It’s hard to believe, but the American Political Science Association (APSA) is honoring a figure who defended a war most political scientists consider immoral and disastrous. I don’t know much about it, but I think I read somewhere that this same person once opposed the war. He reversed himself and even became an all-in cheerleader for it, possibly just to escape from the political wilderness. How dare the APSA honor him?

I refer, of course, not to Condoleezza Rice, this year’s recipient of the Hubert H. Humphrey Award. Rather, I refer to Lyndon B. Johnson’s vice president Hubert Humphrey, who went from supporting withdrawal from Vietnam in 1965 to defending the Vietnam War as “a necessary fight against Communism that provided jobs, hope and prosperity to suffering Vietnamese” just one year later. Michael Brenes, who is at work on a book on Humphrey, noted that Humphrey’s own advisers believe their man came around on the war because it was “his only way back into his boss’s good graces.”

Over 130 political scientists, some of them prominent, signed a letter protesting the decision to honor Rice. I don’t begrudge political scientists their right to raise the question of who does and does not deserve to be honored. When students at Princeton questioned how Princeton honors Woodrow Wilson, some conservatives welcomed revisiting what they consider his unmerited good reputation. Any sensible person asked to decide whether Condoleeza Rice deserves an award for “notable public service” would consider whether she has served honorably and well.

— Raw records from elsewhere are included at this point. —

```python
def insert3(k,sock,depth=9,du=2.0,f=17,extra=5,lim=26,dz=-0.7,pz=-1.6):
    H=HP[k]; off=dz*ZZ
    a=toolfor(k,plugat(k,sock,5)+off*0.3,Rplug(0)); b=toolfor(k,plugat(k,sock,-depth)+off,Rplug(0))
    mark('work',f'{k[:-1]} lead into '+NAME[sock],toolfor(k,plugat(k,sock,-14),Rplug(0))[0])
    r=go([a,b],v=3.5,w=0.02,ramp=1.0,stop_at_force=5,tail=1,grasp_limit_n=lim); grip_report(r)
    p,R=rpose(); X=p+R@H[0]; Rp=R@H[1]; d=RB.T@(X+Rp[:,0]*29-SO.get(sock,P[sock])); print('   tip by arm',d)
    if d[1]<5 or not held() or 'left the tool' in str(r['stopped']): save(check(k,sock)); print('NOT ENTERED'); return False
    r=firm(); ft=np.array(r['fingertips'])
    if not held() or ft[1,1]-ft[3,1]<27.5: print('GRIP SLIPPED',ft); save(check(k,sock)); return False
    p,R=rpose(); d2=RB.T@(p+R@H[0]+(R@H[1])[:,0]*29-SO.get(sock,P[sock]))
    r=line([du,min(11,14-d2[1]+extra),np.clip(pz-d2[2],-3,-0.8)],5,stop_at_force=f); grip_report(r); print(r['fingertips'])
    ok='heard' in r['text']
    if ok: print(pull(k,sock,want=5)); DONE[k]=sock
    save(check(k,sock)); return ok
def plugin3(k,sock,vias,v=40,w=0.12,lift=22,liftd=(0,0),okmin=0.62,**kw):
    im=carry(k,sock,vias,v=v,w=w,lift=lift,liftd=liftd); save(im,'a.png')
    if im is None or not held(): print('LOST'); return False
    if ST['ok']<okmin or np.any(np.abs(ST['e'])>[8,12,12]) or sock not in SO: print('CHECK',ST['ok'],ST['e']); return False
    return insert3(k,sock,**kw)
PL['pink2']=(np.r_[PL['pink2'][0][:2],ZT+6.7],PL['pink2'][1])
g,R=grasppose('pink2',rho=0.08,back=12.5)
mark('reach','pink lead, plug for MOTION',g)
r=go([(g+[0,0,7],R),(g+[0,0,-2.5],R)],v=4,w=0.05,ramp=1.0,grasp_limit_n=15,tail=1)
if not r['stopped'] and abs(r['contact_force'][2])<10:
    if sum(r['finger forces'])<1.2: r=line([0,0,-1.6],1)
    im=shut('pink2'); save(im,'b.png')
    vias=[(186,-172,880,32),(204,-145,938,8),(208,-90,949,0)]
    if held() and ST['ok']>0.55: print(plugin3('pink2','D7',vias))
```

Defenders of the Iraq War do not deny that its prosecution included big miscalculations. Many defenders of the war on terror concede that waterboarding and other “enhanced interrogation techniques” are torture. A person who did not think about these things in adjudicating a question of honor might be accused of being frivolous about serious things.

The committee who chose Rice reportedly said that, of course, they considered Rice’s work as National Security Adviser from 2001-2005. But they also considered that “her action and that of her fellow members of the administration was taken in the heat of war, with incomplete information, and with urgent responses needed.” They argue that, to the extent she made mistakes, they are “overmatched by her other services to the country, especially [concerning] the reunification of Germany while serving in the first Bush administration and her promotion of policies of development aid under the second.” The committee also pointed out, as I noted at the outset, that the man after whom the award is named is not without blemish. The protesters have no complaint about honoring him.

If we take honor seriously, we should be judicious about dispensing honors. So, one need not accept the committee’s decision. It is possible to argue that some things, including torture, are indefensible. At the same time, if there is a duty to be judicious about the question of honor, there should be no special dispensation awarded.

During the Wilson controversy, political scientist Corey Robin proposed that Princeton rename the Woodrow Wilson School of Public Policy after W.E.B. DuBois., a renowned social scientist and a co-founder of the N.A.A.C.P. Yet, as Robin knew but chose not to discuss, DuBois hung on to his support for Josef Stalin after Stalin’s crimes were evident and after most on the left had abandoned him. I wrote that, if we want to take honor seriously we must not “substitute for one set of criteria for honoring public figures, perhaps not very thoughtful, another, about equally thoughtless, set of criteria.”

I doubt that very many of the signatories of the protest letter have examined Rice’s record as closely as the committee did. Some of them presumably read about her record somewhere, as I did about Humphrey’s. Their denunciation of “the deliberate and systematic lies that were told to the American public to encourage their support for the invasion of Iraq,” as well as their dismissal of the committee’s recognition of the circumstances under which decision makers operate, suggest that they subscribe to a bumper sticker “Bush lied. People died” view of the war. Moreover, they dismiss all discussions of Humphrey’s own record as “what-about-ism.”

But they’re wrong. The protesters do not just demand the rescinding of Condoleezza Rice’s award. They themselves concede that they are asserting a general principle to guide future committees and “screen out those who have participated in policies that have had the consequence of the systematic violation of the human rights of others.” To ask whether Humphrey and others, like George Washington, Franklin Delano Roosevelt, Barack Obama, or Hillary Clinton could survive such a screen is not “what-about-ism.” It’s a test of the principle.

Those who declare that such a test is beside the point run the risk of seeming to be motivated by zealotry, rather than by thoughtfulness about honor.